Wednesday, May 28, 2008

Show them some money!

“Deny, deny, deny. That’s all this minister does. This minister is the only one that thinks things are well,” -- North Coast MLA expressing frustration with the state of Education funding in B. C.
With Prince Rupert among a number of British Columbia schools suffering a huge budgetary shortfall this year, North Coast MLA Gary Coons to their case to the Legislature last week.

Coons explained the Prince Rupert situation in the legislature explaining how the pending 2 million dollar shortfall will affect local education in School District 52 and accusing the Liberal government of playing a “shell game” with monies destined for the education of the province’s youth.
Of particular interest to Education Minister Shirley Bond may be the news from her own backyard, where Prince George's School district 57 is anticipating a 4 million dollar shortfall this year, a huge number that may leave potential voters in next year's provincial election just a little concerned.

Coons educational thoughts were outlined in Monday’s Daily News.

Full school funding called for
By Kris Schumacher
The Daily News
Monday, May 26, 2008
Page Five

In an effort to find out how the ministry plans to address huge budgetary shortfalls in School District 52 and other districts in British Columbia, North Coast MLA Gary Coons informed Education Minister Shirley Bond of the crisis in the B.C. Legislature on Thursday.

Coons said that despite government claims about record funding for school districts, the reality across the province is that school districts are struggling to deal with huge budgetary shortfalls.

"Last week, the Prince Rupert school district sent an SOS to the whole community to act immediately for the sake of their children," said Coons. "A $2 million shortfall is affecting vital school programs and services, resulting in the loss of 18 teaching positions and up to 40 support staff positions that has put the whole community in a crisis mode.
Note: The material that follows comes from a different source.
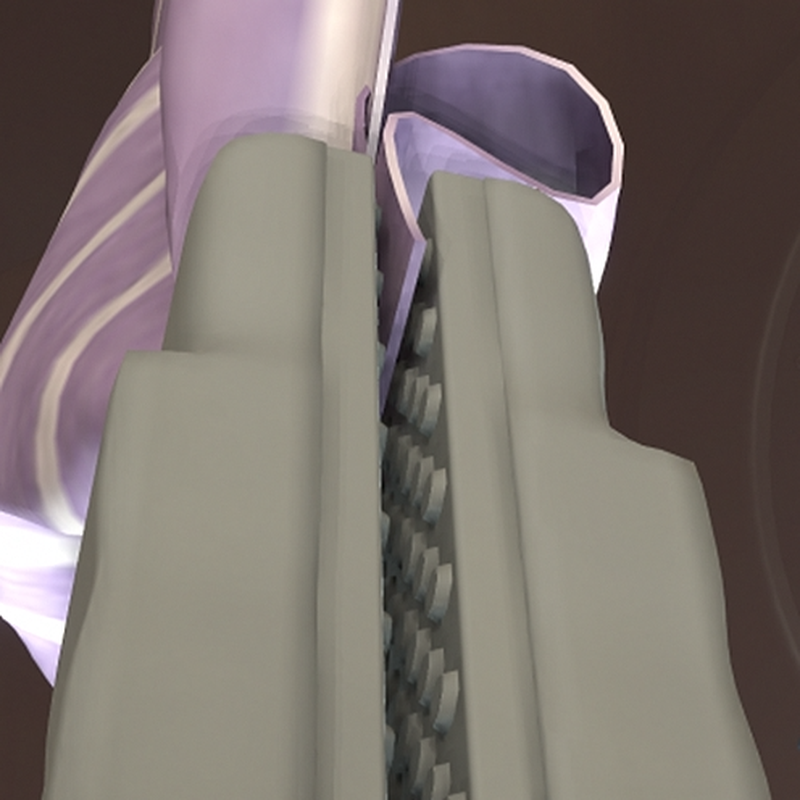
The B.C. Liberals are playing a shell game with our children's education funding.

"What is the minister going to do to ensure this school district is adequately funded so they can deliver needed programs to our children?"

School District 52 has calculated that with the Labour Settlement funds removed from consideration in the budget, their actual operating grant is only 95 per cent of last year’s grant. This, along with other under-funded costs, translates into the district having $2 million less to operate school than it had last year.

Minister Bond responded to Coons by noting that the government has been committed to education and will continue to add record amounts of funding to public education in B. C.

“Not only that, we are very proud of the record we had settling the public sector contracts across this province which was historic,” said Bond. “In fact, we have fully funded the agreements that were negotiated.”

Coons said the minister continues to deny there are problems with funding in B. C. school districts, while parents, teachers and school district staff disagree with the assessment.

“Deny, deny, deny. That’s all this minister does. This minister is the only one that thinks things are well,” said Coons. “School district’s themselves have difficulty figuring out the minister’s formula. This has to change. Districts were promised funding protection to ensure districts would have, year-to-year, 99 percent of the previous year’s funding in the operating grants. According to documents put out by the secretary-treasurer, Prince Rupert will on get 95 percent, a devastating cut of 4 percent- a $2 million cut due to this minister’s broken promises.”

Opposition members also pointed out to Bond that other school districts in the province are being forced to cut teachers and support staff next year. Quesnel school district is short $1 million and Kamloops school district is laying off 24 full-time teaching staff and considering possible school closures. Coons and other NDP MLA’s called on the Education Minister to commit to holding up the 2006/07 agreement, which guaranteed that school districts would get no less than 99 per cent of the previous year’s budget for operating expenses, and admit that it is due to funding formula changes that students across B. C. are getting less than they deserve.

“Will the Minister commit not only to Prince Rupert, but to all school districts to fund here negotiated labour settlements and ensure funding protection at the 99 per cent level?” asked Coons.

“This Prince Rupert school district is losing almost two million dollars in funding. That money has to come from somewhere; it will be squeezed from crowded classrooms and vulnerable children who will no longer receive the help they need to succeed.”